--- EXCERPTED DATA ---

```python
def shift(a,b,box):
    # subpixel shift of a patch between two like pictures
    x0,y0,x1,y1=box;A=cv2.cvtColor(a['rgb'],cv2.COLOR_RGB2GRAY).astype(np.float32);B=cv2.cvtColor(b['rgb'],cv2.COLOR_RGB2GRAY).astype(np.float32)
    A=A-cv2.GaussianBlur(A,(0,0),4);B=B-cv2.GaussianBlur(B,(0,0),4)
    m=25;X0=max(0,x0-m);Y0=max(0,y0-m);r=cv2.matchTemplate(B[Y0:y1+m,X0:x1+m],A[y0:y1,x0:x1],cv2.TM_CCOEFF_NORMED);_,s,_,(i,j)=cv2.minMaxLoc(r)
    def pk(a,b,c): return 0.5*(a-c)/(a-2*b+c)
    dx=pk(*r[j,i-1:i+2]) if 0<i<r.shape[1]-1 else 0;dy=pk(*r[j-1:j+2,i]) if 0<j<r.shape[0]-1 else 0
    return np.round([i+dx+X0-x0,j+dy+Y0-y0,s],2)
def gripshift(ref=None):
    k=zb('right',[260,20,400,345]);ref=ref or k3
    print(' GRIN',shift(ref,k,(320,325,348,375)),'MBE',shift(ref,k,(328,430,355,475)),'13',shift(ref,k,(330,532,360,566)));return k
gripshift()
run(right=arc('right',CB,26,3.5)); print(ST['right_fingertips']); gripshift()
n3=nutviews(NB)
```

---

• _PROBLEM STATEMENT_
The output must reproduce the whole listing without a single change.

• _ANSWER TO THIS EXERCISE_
```python
def shift(a,b,box):
    # subpixel shift of a patch between two like pictures
    x0,y0,x1,y1=box;A=cv2.cvtColor(a['rgb'],cv2.COLOR_RGB2GRAY).astype(np.float32);B=cv2.cvtColor(b['rgb'],cv2.COLOR_RGB2GRAY).astype(np.float32)
    A=A-cv2.GaussianBlur(A,(0,0),4);B=B-cv2.GaussianBlur(B,(0,0),4)
    m=25;X0=max(0,x0-m);Y0=max(0,y0-m);r=cv2.matchTemplate(B[Y0:y1+m,X0:x1+m],A[y0:y1,x0:x1],cv2.TM_CCOEFF_NORMED);_,s,_,(i,j)=cv2.minMaxLoc(r)
    def pk(a,b,c): return 0.5*(a-c)/(a-2*b+c)
    dx=pk(*r[j,i-1:i+2]) if 0<i<r.shape[1]-1 else 0;dy=pk(*r[j-1:j+2,i]) if 0<j<r.shape[0]-1 else 0
    return np.round([i+dx+X0-x0,j+dy+Y0-y0,s],2)
def gripshift(ref=None):
    k=zb('right',[260,20,400,345]);ref=ref or k3
    print(' GRIN',shift(ref,k,(320,325,348,375)),'MBE',shift(ref,k,(328,430,355,475)),'13',shift(ref,k,(330,532,360,566)));return k
gripshift()
run(right=arc('right',CB,26,3.5)); print(ST['right_fingertips']); gripshift()
n3=nutviews(NB)
```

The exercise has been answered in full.